AKDB aktuell Mai 2015

22.05.2015

Kelheim wird 250. Kunde des neuen AKDB-Finanzwesens

Die niederbayerische Kreisstadt Kelheim ist bereits der 250. Kunde der dialogbasierten Finanzsoftware FINzD im AKDB-Rechenzentrum. An einem kleinen Festakt zu diesem Anlass nahmen Mitte Mai hochrangige Vertreter der Stadtverwaltung und der AKDB teil. 

Die AKDB freut sich über die Stadt Kelheim als 250. Kunden des neuen Finanzwesens: AKDB-Vorstand Alexander Schroth, Kassenleiter Thomas Mirlach, Kämmereiangestellte Kristina Tschage (beide Kelheim), Vertriebsberater Martin Sendlbeck (AKDB), Stadtkämmerer Max Schneider, Erster Bürgermeister Horst

Die AKDB freut sich über die Stadt Kelheim als 250. Kunden des neuen Finanzwesens: AKDB-Vorstand Alexander Schroth, Kassenleiter Thomas Mirlach, Kämmereiangestellte Kristina Tschage (beide Kelheim), Vertriebsberater Martin Sendlbeck (AKDB), Stadtkämmerer Max Schneider, Erster Bürgermeister Horst Hartmann und EDV-Mitarbeiter Steffen Trübswetter (alle Kelheim) sowie der stellvertretende AKDB-Geschäftsstellenleiter Herbert Lanzinger (von links)

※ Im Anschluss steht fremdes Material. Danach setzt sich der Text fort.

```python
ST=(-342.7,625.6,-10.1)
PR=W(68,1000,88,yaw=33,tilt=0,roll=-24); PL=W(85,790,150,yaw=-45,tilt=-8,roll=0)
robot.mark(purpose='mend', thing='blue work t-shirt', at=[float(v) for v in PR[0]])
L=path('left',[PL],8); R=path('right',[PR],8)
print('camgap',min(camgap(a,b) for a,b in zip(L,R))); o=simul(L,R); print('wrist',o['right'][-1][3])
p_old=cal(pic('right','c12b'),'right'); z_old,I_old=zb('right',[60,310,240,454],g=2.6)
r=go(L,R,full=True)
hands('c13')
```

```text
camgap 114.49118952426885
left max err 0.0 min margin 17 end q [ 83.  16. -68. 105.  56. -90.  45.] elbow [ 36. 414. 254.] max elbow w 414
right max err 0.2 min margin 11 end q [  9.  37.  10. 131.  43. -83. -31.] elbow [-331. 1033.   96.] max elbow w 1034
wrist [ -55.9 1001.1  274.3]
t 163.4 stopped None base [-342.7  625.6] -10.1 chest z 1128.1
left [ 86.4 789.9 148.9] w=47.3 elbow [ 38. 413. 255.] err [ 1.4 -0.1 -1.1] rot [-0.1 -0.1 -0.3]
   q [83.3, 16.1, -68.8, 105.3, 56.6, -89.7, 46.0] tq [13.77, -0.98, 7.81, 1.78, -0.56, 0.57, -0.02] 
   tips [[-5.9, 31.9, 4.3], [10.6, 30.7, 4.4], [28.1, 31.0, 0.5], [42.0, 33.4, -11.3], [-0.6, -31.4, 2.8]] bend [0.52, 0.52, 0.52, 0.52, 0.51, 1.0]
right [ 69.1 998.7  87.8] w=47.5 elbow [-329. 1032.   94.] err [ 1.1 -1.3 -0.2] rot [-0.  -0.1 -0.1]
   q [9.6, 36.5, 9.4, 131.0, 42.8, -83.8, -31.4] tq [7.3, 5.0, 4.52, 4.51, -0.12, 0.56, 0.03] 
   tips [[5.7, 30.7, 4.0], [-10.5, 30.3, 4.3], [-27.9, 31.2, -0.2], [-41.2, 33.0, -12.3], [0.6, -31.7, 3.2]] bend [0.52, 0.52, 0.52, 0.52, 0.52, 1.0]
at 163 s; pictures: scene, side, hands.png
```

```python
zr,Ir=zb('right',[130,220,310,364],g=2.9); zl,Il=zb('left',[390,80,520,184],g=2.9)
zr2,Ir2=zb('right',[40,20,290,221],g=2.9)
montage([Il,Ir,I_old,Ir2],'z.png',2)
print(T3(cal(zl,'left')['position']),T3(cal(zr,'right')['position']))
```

Kelheims Erster Bürgermeister Horst Hartmann sprach bei der Gelegenheit von "großen Herausforderungen durch die Umstellung", die man aber gemeinsam erfolgreich angenommen habe. Die Stadt Kelheim sehe sich in einer guten Partnerschaft mit der AKDB, die bereits seit 1981 bestehe, nicht nur im Finanzwesen, so Hartmann. Dieser Bereich habe allerdings eine zentrale Bedeutung in der Kommunalverwaltung, alleine schon durch die Schnittstellen zu anderen Bereichen wie dem Einwohnermeldewesen.

Die Finanzverwaltung der niederbayerischen Kommune ist nun der 250. Kunde der Software Finanzwesen zentral Dialog FINzD. Die Lösung vereint die Vorteile des bewährten Haushalts-, Kassen- und Rechnungswesen HKR mit individuell festlegbarem Produktionsplan, z. B. bei Abbuchungs-, Mahn- oder Vollstreckungsläufen, und der Flexibilität der Finanzsoftware OK.FIS. Für die Stadt Kelheim bietet das neue Programm eine interne Vereinfachung des Steuerverfahrens.

Thomas Mirlach, als Kelheims Kassenleiter für das Projekt zentral verantwortlich, zog ein erstes positives Fazit des seit Anfang März eingesetzten FINzD. "Der Start hat uns gefordert, aber nun hat sich FINzD als zeitgemäße und ausgereifte Software erwiesen. Die AKDB ist für uns ein verlässlicher Partner, der für Rückfragen immer zur Verfügung steht. Wir freuen uns in der Stadtverwaltung auf weitere gemeinsame Projekte."